“Katterle of Sarnen,” she answered, weeping. “And whom do you serve?” the knight demanded.
“The Ortlieb sisters, Jungfrau Els and Jungfrau Eva,” was the reply.
“The beautiful Es, as they are called here, holy Brother,” said Siebenburg with a malicious laugh, “whose maid I recognise in this girl. If she did not come hither to mend the linen of her mistress’s friend—”

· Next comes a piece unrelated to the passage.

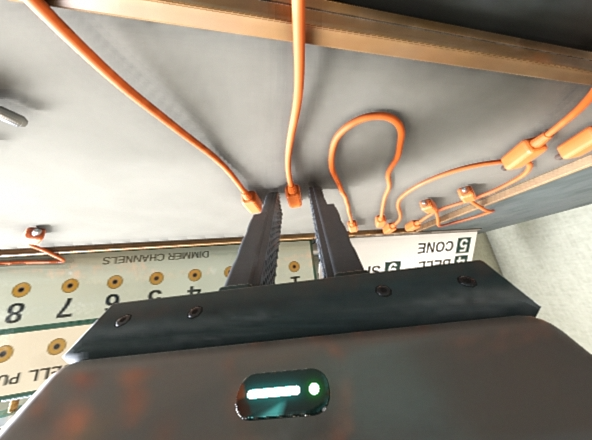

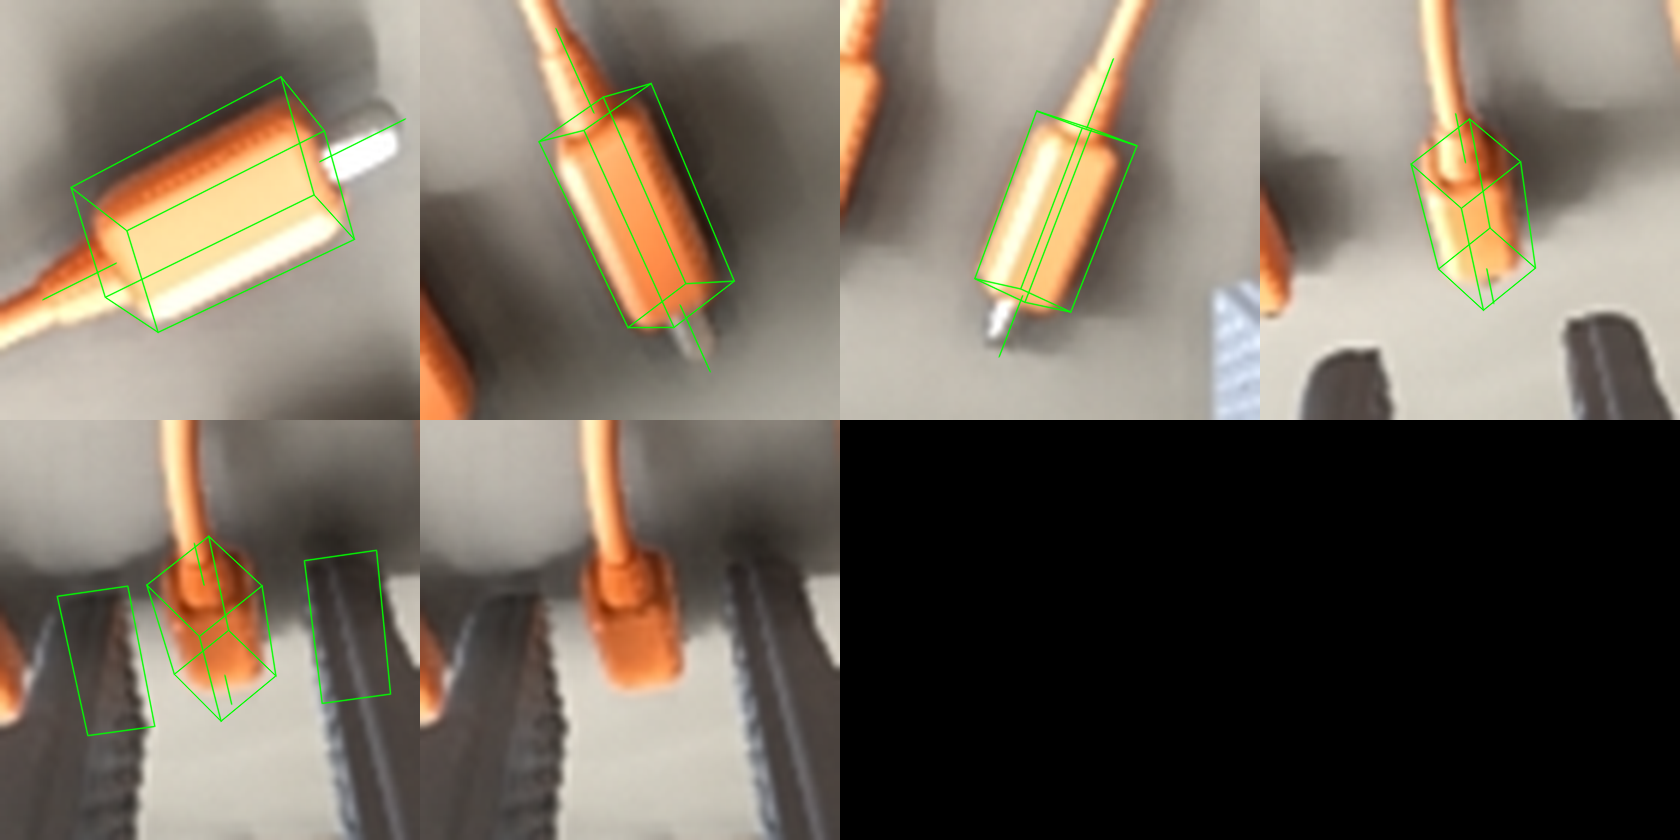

But here Biberli, who on his return to the anteroom had been terrified by the sight of his sweetheart, interrupted the knight by turning to Heinz with the exclamation: “Forgive me, my lord. Surely you know that she is my betrothed bride. She came just now—scarcely a dozen Paternosters ago-to talk with me about the marriage.”
Katterle had listened in surprise to the bold words of her true and steadfast lover, yet she was not ill pleased, for he had never before spoken of their marriage voluntarily. At the same time she felt the obligation of aiding him and nodded assent, while Siebenburg rudely interrupted the servant by calling to the monk: “Lies and deception, pious Brother. Black must be whitened here. She stole, muffled, to her mistress’s gallant, to bring a message from the older beautiful E, with whom this godly knight was surprised last night.”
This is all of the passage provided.